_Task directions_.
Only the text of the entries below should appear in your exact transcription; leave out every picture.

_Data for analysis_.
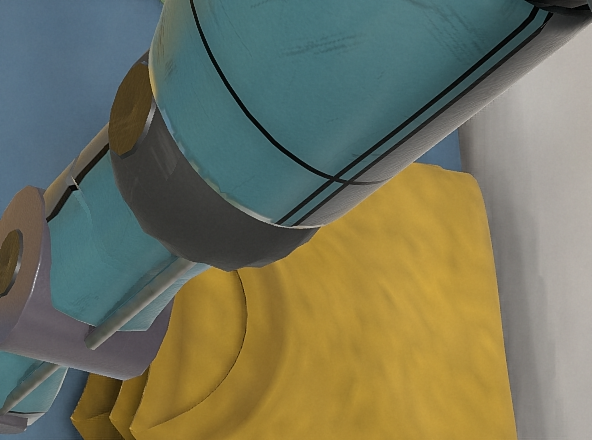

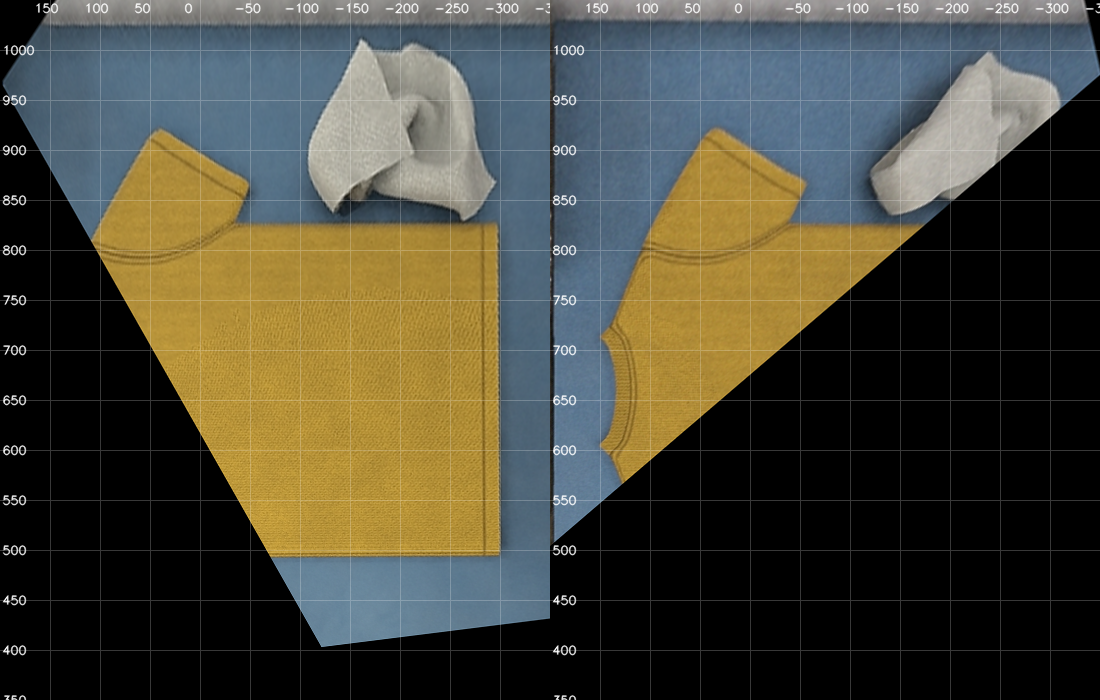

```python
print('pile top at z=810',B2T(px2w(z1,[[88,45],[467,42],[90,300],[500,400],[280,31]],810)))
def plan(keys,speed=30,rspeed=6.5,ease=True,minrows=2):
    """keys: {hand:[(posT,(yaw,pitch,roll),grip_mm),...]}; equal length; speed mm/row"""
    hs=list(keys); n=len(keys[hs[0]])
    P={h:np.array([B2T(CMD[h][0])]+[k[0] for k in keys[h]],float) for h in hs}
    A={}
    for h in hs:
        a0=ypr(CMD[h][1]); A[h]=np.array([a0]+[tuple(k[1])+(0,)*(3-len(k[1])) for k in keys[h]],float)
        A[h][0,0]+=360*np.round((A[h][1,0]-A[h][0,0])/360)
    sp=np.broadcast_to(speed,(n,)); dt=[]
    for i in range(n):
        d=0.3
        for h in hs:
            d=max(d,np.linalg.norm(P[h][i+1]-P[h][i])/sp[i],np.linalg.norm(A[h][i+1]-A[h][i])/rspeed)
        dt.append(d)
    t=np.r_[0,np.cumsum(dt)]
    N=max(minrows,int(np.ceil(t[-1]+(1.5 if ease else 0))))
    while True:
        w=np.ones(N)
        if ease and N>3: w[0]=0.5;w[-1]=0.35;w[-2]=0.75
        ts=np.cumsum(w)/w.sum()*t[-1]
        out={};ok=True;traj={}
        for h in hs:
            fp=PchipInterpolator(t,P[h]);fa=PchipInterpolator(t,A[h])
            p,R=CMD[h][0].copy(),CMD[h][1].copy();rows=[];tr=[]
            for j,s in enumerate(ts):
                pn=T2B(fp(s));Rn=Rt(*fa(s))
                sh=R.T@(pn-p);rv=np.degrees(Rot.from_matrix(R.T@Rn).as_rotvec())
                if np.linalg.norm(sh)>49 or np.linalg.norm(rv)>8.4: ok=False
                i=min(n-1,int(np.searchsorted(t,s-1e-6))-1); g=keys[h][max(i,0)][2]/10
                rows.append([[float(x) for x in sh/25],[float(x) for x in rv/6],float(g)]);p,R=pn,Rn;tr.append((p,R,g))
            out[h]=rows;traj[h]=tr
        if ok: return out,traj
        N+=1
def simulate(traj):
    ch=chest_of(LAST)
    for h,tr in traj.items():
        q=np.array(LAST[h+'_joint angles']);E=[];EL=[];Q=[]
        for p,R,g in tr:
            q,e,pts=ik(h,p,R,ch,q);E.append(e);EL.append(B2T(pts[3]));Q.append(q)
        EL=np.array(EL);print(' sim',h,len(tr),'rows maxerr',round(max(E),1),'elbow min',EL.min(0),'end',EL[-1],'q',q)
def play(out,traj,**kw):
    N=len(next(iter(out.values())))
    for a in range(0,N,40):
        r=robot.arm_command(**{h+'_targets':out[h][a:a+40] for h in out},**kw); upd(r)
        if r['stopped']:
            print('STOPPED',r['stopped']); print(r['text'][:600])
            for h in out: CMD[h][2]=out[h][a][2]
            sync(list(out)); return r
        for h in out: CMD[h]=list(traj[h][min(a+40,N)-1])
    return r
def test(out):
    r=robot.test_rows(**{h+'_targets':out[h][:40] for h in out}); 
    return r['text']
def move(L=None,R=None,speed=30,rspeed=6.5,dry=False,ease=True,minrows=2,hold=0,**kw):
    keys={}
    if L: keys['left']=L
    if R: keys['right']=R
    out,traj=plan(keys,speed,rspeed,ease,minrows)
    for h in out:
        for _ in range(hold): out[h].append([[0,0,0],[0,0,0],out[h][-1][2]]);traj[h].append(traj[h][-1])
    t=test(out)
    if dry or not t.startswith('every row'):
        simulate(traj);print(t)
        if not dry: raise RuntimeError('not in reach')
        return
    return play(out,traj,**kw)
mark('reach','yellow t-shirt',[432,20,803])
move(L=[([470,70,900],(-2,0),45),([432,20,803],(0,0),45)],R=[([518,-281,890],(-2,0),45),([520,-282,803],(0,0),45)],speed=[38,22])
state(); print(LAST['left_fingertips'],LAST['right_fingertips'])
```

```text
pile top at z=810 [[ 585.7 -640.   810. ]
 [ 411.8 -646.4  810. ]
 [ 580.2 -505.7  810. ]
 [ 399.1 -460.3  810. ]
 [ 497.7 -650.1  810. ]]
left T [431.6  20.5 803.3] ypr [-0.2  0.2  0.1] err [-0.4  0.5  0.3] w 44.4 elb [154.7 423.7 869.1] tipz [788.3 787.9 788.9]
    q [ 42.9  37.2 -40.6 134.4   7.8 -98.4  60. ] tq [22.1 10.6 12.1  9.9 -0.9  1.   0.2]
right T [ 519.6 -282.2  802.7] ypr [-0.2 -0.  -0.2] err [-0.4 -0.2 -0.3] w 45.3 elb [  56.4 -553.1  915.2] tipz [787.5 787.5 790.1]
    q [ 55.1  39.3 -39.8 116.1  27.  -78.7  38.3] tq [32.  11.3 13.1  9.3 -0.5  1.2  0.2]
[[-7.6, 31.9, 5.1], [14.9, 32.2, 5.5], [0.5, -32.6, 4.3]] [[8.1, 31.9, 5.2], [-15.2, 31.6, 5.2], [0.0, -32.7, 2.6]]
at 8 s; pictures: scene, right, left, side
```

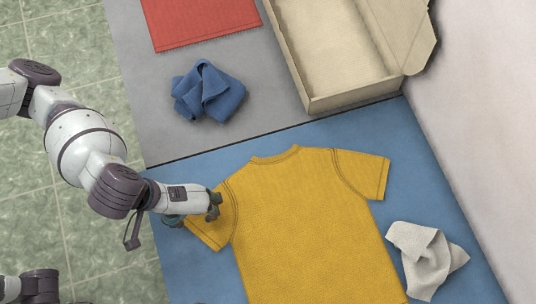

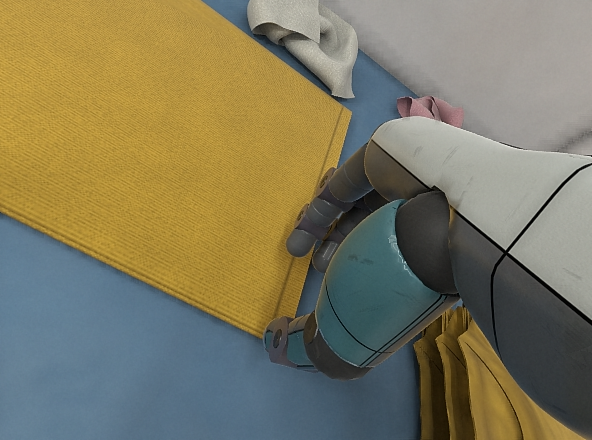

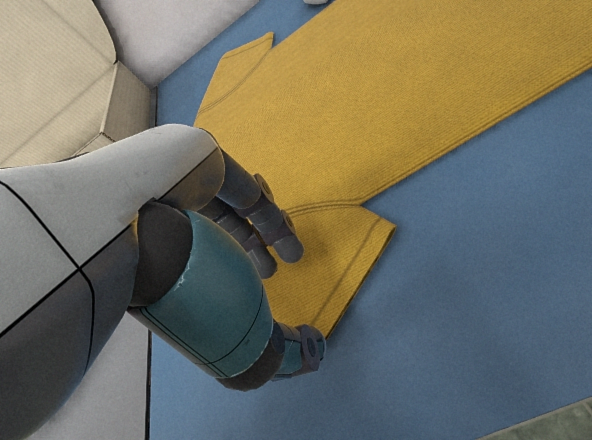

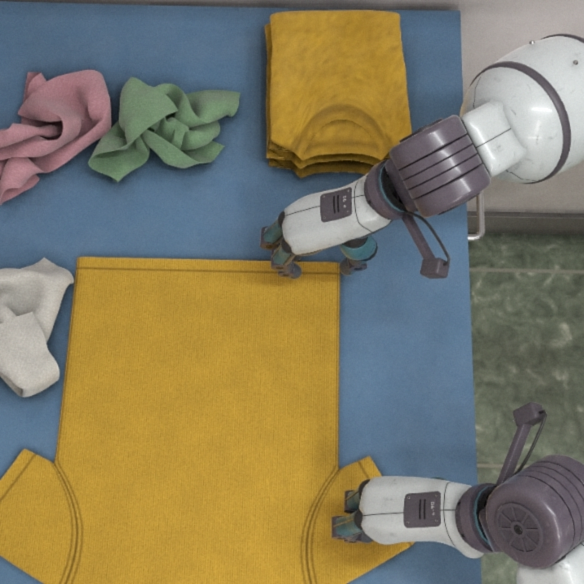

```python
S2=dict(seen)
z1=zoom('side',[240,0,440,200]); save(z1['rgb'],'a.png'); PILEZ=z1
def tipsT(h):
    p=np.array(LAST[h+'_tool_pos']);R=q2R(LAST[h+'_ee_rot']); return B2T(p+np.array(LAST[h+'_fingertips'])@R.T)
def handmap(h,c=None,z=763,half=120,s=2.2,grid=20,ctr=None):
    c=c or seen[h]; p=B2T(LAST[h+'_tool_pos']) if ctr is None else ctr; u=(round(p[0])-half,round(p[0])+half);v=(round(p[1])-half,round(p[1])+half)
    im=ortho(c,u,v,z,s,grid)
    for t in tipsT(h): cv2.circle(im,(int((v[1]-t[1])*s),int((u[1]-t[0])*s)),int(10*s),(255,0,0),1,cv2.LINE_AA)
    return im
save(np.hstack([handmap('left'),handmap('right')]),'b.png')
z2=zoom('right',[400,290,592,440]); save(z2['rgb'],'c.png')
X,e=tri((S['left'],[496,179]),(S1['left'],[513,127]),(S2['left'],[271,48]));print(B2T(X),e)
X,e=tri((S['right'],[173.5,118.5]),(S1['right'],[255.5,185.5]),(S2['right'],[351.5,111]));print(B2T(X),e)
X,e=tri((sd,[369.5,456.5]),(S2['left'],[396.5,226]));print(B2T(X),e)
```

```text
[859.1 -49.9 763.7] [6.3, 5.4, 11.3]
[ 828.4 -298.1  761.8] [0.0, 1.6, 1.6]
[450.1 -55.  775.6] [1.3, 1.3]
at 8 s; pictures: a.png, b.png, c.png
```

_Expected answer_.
```python
print('pile top at z=810',B2T(px2w(z1,[[88,45],[467,42],[90,300],[500,400],[280,31]],810)))
def plan(keys,speed=30,rspeed=6.5,ease=True,minrows=2):
    """keys: {hand:[(posT,(yaw,pitch,roll),grip_mm),...]}; equal length; speed mm/row"""
    hs=list(keys); n=len(keys[hs[0]])
    P={h:np.array([B2T(CMD[h][0])]+[k[0] for k in keys[h]],float) for h in hs}
    A={}
    for h in hs:
        a0=ypr(CMD[h][1]); A[h]=np.array([a0]+[tuple(k[1])+(0,)*(3-len(k[1])) for k in keys[h]],float)
        A[h][0,0]+=360*np.round((A[h][1,0]-A[h][0,0])/360)
    sp=np.broadcast_to(speed,(n,)); dt=[]
    for i in range(n):
        d=0.3
        for h in hs:
            d=max(d,np.linalg.norm(P[h][i+1]-P[h][i])/sp[i],np.linalg.norm(A[h][i+1]-A[h][i])/rspeed)
        dt.append(d)
    t=np.r_[0,np.cumsum(dt)]
    N=max(minrows,int(np.ceil(t[-1]+(1.5 if ease else 0))))
    while True:
        w=np.ones(N)
        if ease and N>3: w[0]=0.5;w[-1]=0.35;w[-2]=0.75
        ts=np.cumsum(w)/w.sum()*t[-1]
        out={};ok=True;traj={}
        for h in hs:
            fp=PchipInterpolator(t,P[h]);fa=PchipInterpolator(t,A[h])
            p,R=CMD[h][0].copy(),CMD[h][1].copy();rows=[];tr=[]
            for j,s in enumerate(ts):
                pn=T2B(fp(s));Rn=Rt(*fa(s))
                sh=R.T@(pn-p);rv=np.degrees(Rot.from_matrix(R.T@Rn).as_rotvec())
                if np.linalg.norm(sh)>49 or np.linalg.norm(rv)>8.4: ok=False
                i=min(n-1,int(np.searchsorted(t,s-1e-6))-1); g=keys[h][max(i,0)][2]/10
                rows.append([[float(x) for x in sh/25],[float(x) for x in rv/6],float(g)]);p,R=pn,Rn;tr.append((p,R,g))
            out[h]=rows;traj[h]=tr
        if ok: return out,traj
        N+=1
def simulate(traj):
    ch=chest_of(LAST)
    for h,tr in traj.items():
        q=np.array(LAST[h+'_joint angles']);E=[];EL=[];Q=[]
        for p,R,g in tr:
            q,e,pts=ik(h,p,R,ch,q);E.append(e);EL.append(B2T(pts[3]));Q.append(q)
        EL=np.array(EL);print(' sim',h,len(tr),'rows maxerr',round(max(E),1),'elbow min',EL.min(0),'end',EL[-1],'q',q)
def play(out,traj,**kw):
    N=len(next(iter(out.values())))
    for a in range(0,N,40):
        r=robot.arm_command(**{h+'_targets':out[h][a:a+40] for h in out},**kw); upd(r)
        if r['stopped']:
            print('STOPPED',r['stopped']); print(r['text'][:600])
            for h in out: CMD[h][2]=out[h][a][2]
            sync(list(out)); return r
        for h in out: CMD[h]=list(traj[h][min(a+40,N)-1])
    return r
def test(out):
    r=robot.test_rows(**{h+'_targets':out[h][:40] for h in out}); 
    return r['text']
def move(L=None,R=None,speed=30,rspeed=6.5,dry=False,ease=True,minrows=2,hold=0,**kw):
    keys={}
    if L: keys['left']=L
    if R: keys['right']=R
    out,traj=plan(keys,speed,rspeed,ease,minrows)
    for h in out:
        for _ in range(hold): out[h].append([[0,0,0],[0,0,0],out[h][-1][2]]);traj[h].append(traj[h][-1])
    t=test(out)
    if dry or not t.startswith('every row'):
        simulate(traj);print(t)
        if not dry: raise RuntimeError('not in reach')
        return
    return play(out,traj,**kw)
mark('reach','yellow t-shirt',[432,20,803])
move(L=[([470,70,900],(-2,0),45),([432,20,803],(0,0),45)],R=[([518,-281,890],(-2,0),45),([520,-282,803],(0,0),45)],speed=[38,22])
state(); print(LAST['left_fingertips'],LAST['right_fingertips'])
```

```text
pile top at z=810 [[ 585.7 -640.   810. ]
 [ 411.8 -646.4  810. ]
 [ 580.2 -505.7  810. ]
 [ 399.1 -460.3  810. ]
 [ 497.7 -650.1  810. ]]
left T [431.6  20.5 803.3] ypr [-0.2  0.2  0.1] err [-0.4  0.5  0.3] w 44.4 elb [154.7 423.7 869.1] tipz [788.3 787.9 788.9]
    q [ 42.9  37.2 -40.6 134.4   7.8 -98.4  60. ] tq [22.1 10.6 12.1  9.9 -0.9  1.   0.2]
right T [ 519.6 -282.2  802.7] ypr [-0.2 -0.  -0.2] err [-0.4 -0.2 -0.3] w 45.3 elb [  56.4 -553.1  915.2] tipz [787.5 787.5 790.1]
    q [ 55.1  39.3 -39.8 116.1  27.  -78.7  38.3] tq [32.  11.3 13.1  9.3 -0.5  1.2  0.2]
[[-7.6, 31.9, 5.1], [14.9, 32.2, 5.5], [0.5, -32.6, 4.3]] [[8.1, 31.9, 5.2], [-15.2, 31.6, 5.2], [0.0, -32.7, 2.6]]
at 8 s; pictures: scene, right, left, side
```





```python
S2=dict(seen)
z1=zoom('side',[240,0,440,200]); save(z1['rgb'],'a.png'); PILEZ=z1
def tipsT(h):
    p=np.array(LAST[h+'_tool_pos']);R=q2R(LAST[h+'_ee_rot']); return B2T(p+np.array(LAST[h+'_fingertips'])@R.T)
def handmap(h,c=None,z=763,half=120,s=2.2,grid=20,ctr=None):
    c=c or seen[h]; p=B2T(LAST[h+'_tool_pos']) if ctr is None else ctr; u=(round(p[0])-half,round(p[0])+half);v=(round(p[1])-half,round(p[1])+half)
    im=ortho(c,u,v,z,s,grid)
    for t in tipsT(h): cv2.circle(im,(int((v[1]-t[1])*s),int((u[1]-t[0])*s)),int(10*s),(255,0,0),1,cv2.LINE_AA)
    return im
save(np.hstack([handmap('left'),handmap('right')]),'b.png')
z2=zoom('right',[400,290,592,440]); save(z2['rgb'],'c.png')
X,e=tri((S['left'],[496,179]),(S1['left'],[513,127]),(S2['left'],[271,48]));print(B2T(X),e)
X,e=tri((S['right'],[173.5,118.5]),(S1['right'],[255.5,185.5]),(S2['right'],[351.5,111]));print(B2T(X),e)
X,e=tri((sd,[369.5,456.5]),(S2['left'],[396.5,226]));print(B2T(X),e)
```

```text
[859.1 -49.9 763.7] [6.3, 5.4, 11.3]
[ 828.4 -298.1  761.8] [0.0, 1.6, 1.6]
[450.1 -55.  775.6] [1.3, 1.3]
at 8 s; pictures: a.png, b.png, c.png
```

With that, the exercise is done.